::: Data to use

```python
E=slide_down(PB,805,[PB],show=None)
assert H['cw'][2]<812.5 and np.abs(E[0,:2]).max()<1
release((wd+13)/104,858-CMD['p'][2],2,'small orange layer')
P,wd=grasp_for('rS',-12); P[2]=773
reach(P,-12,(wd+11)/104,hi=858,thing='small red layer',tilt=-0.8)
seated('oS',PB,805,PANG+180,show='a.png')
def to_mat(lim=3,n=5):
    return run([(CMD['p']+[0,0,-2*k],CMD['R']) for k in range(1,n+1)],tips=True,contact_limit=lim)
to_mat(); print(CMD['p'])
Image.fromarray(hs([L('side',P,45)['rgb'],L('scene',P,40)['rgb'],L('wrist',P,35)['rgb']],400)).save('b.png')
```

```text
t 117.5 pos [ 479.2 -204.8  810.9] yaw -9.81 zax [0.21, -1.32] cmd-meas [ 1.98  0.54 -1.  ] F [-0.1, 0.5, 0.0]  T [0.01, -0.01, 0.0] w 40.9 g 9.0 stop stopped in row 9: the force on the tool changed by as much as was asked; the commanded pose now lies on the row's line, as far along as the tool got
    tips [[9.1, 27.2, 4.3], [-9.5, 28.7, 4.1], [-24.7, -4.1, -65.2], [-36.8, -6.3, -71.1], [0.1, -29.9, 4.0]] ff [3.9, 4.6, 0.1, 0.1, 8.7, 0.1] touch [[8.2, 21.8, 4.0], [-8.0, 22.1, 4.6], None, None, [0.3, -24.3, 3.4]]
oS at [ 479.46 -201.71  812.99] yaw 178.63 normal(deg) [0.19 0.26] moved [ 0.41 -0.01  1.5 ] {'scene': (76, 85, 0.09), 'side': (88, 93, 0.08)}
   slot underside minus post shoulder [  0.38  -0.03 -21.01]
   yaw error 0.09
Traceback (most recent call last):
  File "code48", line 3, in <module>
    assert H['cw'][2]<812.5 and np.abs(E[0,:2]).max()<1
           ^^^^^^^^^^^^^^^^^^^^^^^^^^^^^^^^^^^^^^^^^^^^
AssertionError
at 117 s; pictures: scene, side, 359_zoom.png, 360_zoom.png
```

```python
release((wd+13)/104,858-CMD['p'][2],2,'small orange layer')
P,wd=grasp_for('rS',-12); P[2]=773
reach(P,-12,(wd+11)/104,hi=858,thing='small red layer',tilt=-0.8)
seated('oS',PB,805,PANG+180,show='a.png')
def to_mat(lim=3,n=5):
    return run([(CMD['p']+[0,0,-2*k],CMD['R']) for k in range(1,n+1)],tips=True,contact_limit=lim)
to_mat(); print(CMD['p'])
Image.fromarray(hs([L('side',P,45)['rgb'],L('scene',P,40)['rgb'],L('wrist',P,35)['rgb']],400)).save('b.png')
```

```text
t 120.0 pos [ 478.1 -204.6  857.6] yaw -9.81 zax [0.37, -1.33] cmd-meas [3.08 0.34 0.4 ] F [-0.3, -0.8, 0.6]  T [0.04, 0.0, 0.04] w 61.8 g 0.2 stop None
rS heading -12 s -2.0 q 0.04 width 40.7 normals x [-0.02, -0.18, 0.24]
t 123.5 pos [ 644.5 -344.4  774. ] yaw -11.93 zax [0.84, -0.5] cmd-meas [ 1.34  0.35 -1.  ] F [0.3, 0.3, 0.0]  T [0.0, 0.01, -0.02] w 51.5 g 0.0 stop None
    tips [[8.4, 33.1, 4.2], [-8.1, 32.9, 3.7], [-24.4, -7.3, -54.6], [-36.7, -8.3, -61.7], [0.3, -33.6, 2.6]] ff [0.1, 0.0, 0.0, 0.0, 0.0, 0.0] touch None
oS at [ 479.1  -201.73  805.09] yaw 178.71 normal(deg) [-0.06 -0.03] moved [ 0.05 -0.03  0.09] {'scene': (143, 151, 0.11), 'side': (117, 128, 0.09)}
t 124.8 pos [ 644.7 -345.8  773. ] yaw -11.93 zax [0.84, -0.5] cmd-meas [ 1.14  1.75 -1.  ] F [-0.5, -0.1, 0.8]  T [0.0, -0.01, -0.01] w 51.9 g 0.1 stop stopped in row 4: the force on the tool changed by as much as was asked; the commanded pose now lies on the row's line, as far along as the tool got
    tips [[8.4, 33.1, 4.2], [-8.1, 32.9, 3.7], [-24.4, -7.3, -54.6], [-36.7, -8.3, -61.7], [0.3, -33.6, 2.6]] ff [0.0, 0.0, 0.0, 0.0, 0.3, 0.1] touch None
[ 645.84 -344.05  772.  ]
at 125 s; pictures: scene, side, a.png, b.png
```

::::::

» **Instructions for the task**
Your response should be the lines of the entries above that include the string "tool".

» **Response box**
t 117.5 pos [ 479.2 -204.8  810.9] yaw -9.81 zax [0.21, -1.32] cmd-meas [ 1.98  0.54 -1.  ] F [-0.1, 0.5, 0.0]  T [0.01, -0.01, 0.0] w 40.9 g 9.0 stop stopped in row 9: the force on the tool changed by as much as was asked; the commanded pose now lies on the row's line, as far along as the tool got
t 124.8 pos [ 644.7 -345.8  773. ] yaw -11.93 zax [0.84, -0.5] cmd-meas [ 1.14  1.75 -1.  ] F [-0.5, -0.1, 0.8]  T [0.0, -0.01, -0.01] w 51.9 g 0.1 stop stopped in row 4: the force on the tool changed by as much as was asked; the commanded pose now lies on the row's line, as far along as the tool got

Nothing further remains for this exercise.